The Doctor Is In: From Menacizing to Medicalizing
The Doctor Is In: From Menacizing to Medicalizing
Blog post by Betsy Neuville, Director of Keystone Institute India
I was recently captured and unsettled by a widely circulated global conference notice describing mental disorders as an “enormous disease burden” on human society.This statement should give us a bit of pause, and cause us to reflect on what we know, what we assume, and what the impacts of such a mindset may be.
Humans have struggled with the nature of mental disorder since at least the beginning of recorded time, and many of the powerful metaphors of such live on with unbelievably deep and strong roots – they just won’t give up their holds on our minds, whether consciously or unconsciously. Many contain truths and helpful ideas, but each also falls short of providing a clear way forward for how to think about this human condition that impacts all of humanity and each of us.
People with mental disorders have been seen and treated as sages, wise men and women “touched” by the divine, and deeply respected, even cherished and worshiped as oracles. If that is the role of people with so-called psychiatric conditions, we can imagine the lives and treatment they might have received at the hands of society.

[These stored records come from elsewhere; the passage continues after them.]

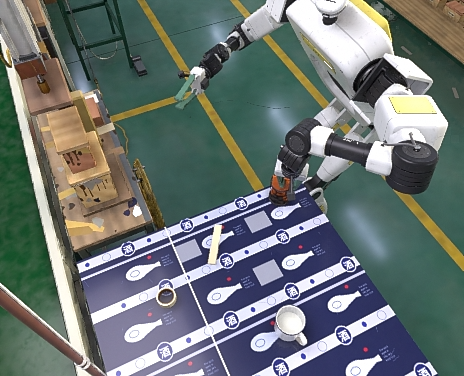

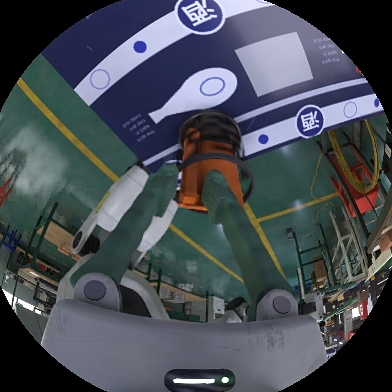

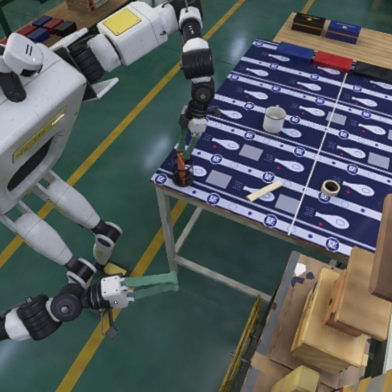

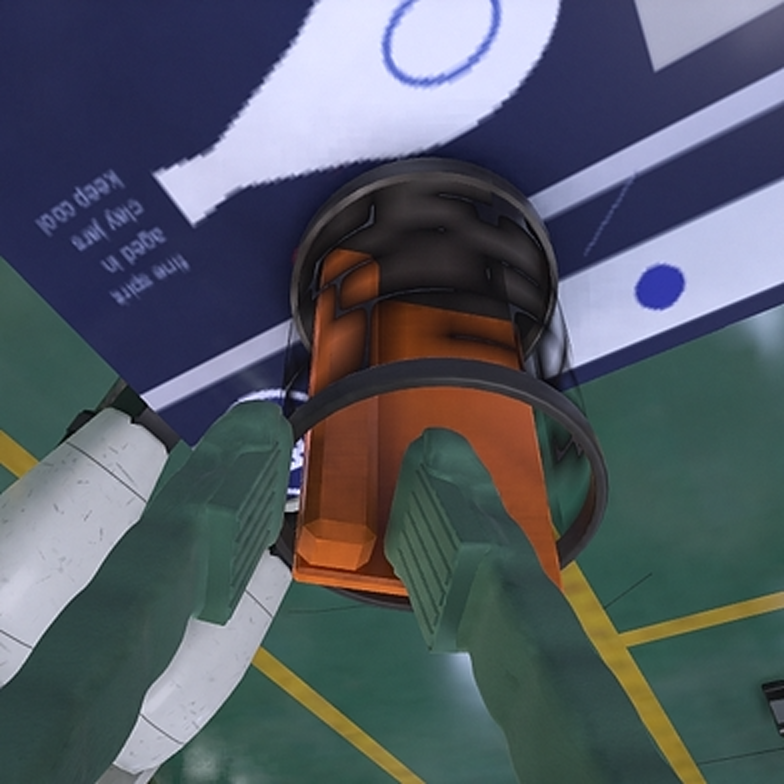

“Menacized” in the middle ages in much of the western world, the focus on requiring people to submit in fear through methods of confinement, fettering, and weakening through beatings were the obvious result. One cannot help but realize the parallel with the US practice of confining people with serious mental illness in prison today – over 350,000 as of 2012. This belief system – mentally ill as “menace” – has great power in our minds and simply won’t give up.

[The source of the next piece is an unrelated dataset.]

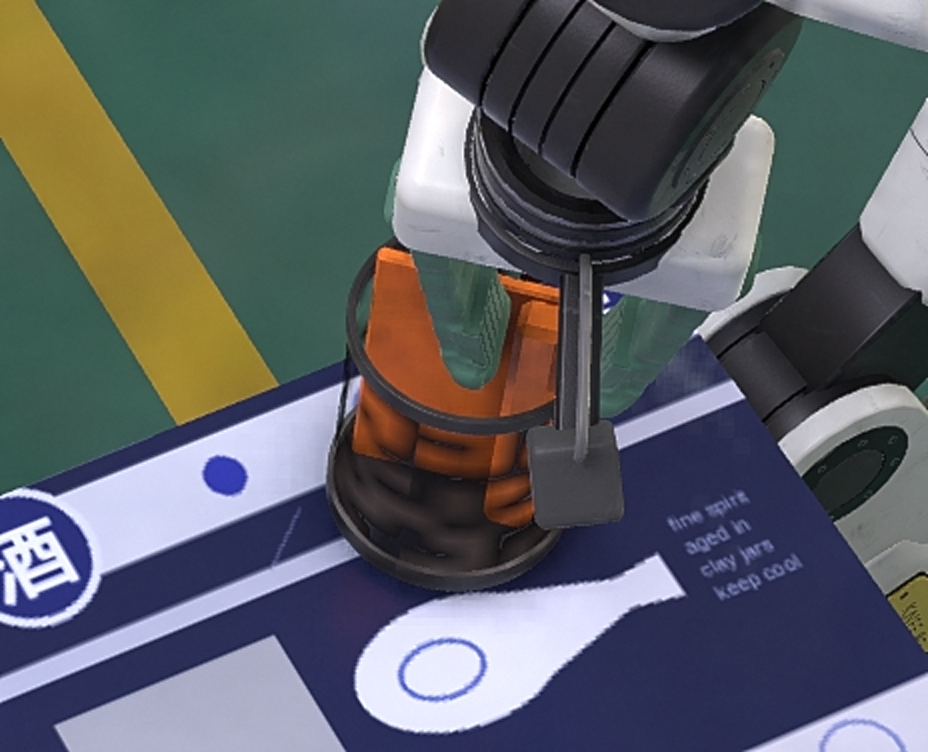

The predominant role today across the world represented a sea change – the envisioning of mental disorders as a medical condition. This is accepted almost without question in many parts of the world.In some ways, it has been a very effective change that has brought some good things for people who experience conditions of disordered thinking. On a very basic level, it has been said that the purposeful shift to the medical mindset meant that, when a person had a episode of significant emotional distress indicating a mental condition, the men in the white coats showed up with an ambulance instead of the police with a wagon.

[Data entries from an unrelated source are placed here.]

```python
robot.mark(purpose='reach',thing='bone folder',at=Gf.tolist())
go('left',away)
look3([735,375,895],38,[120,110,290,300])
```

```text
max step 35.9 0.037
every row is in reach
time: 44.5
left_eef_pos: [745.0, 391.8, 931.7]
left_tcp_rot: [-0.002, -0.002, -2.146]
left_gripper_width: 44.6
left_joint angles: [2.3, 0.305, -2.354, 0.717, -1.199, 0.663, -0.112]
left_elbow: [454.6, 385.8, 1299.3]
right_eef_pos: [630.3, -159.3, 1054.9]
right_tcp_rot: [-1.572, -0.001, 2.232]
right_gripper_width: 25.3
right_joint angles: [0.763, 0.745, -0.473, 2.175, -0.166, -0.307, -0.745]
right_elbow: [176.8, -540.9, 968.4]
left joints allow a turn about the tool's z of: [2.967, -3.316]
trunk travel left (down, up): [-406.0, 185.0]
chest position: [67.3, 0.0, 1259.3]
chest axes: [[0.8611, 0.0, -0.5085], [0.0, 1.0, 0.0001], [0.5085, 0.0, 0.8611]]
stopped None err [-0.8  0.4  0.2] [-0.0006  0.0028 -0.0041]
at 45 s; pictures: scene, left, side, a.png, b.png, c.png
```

But the medical model carries with it all sorts of incoherencies when applied to mental disorders which cause distress and problems for society, but especially people experiencing such disorders. For many people, being prescribed lots of powerful medications without great care and careful oversight have wreaked havoc on people’s bodies and minds and focus, and have sometimes made recovering a full life out side the mental health system all but impossible. And, when people fail to respond to all sorts of therapies and treatments, custodial care or imprisonment remain as very real possibilities in many parts of the world.
Of course, looking deeply to history and around the edges of popular practice often yields great insight and even great hope, a much needed commodity in the mental health field.One need only look to the moral treatment movement to see glimpses of the power of people to get stronger, to gain a fuller life, to recover and even heal from difficulties both within the body and mind, and from a human society which can inflict devastating wounds on those who are seen as different. One can look to an organization in service to women with mental disorders who chooses to refer to the highly vulnerable and deeply persecuted women it serves as being “in distress” rather than “mentally ill”. This is a small but important distinction that allows for a different view of those women, and a whole different set of assumptions about what they might need.
We should be cautious about the mindsets we use to try to understand mental disorders. There is no question that many of the frameworks for understanding it may be helpful – the medical model offers something important, but the disease mindset causes big problems in how people get treated. The “recovery” framework, the idea that people can live full lives, contribute and grow has developmental assumptions which not only give hope, but help people learn to manage the aspects of the mental disorder which make life difficult. At the same time, this has failed many people languishing in prisons across the US. One thing we do know is no single framework offers a complete understanding of the phenomenon of mental disorder. Assuming that the answers lie only in the realm of science, or society, or medicine, or religion leads to “answers” we might regret.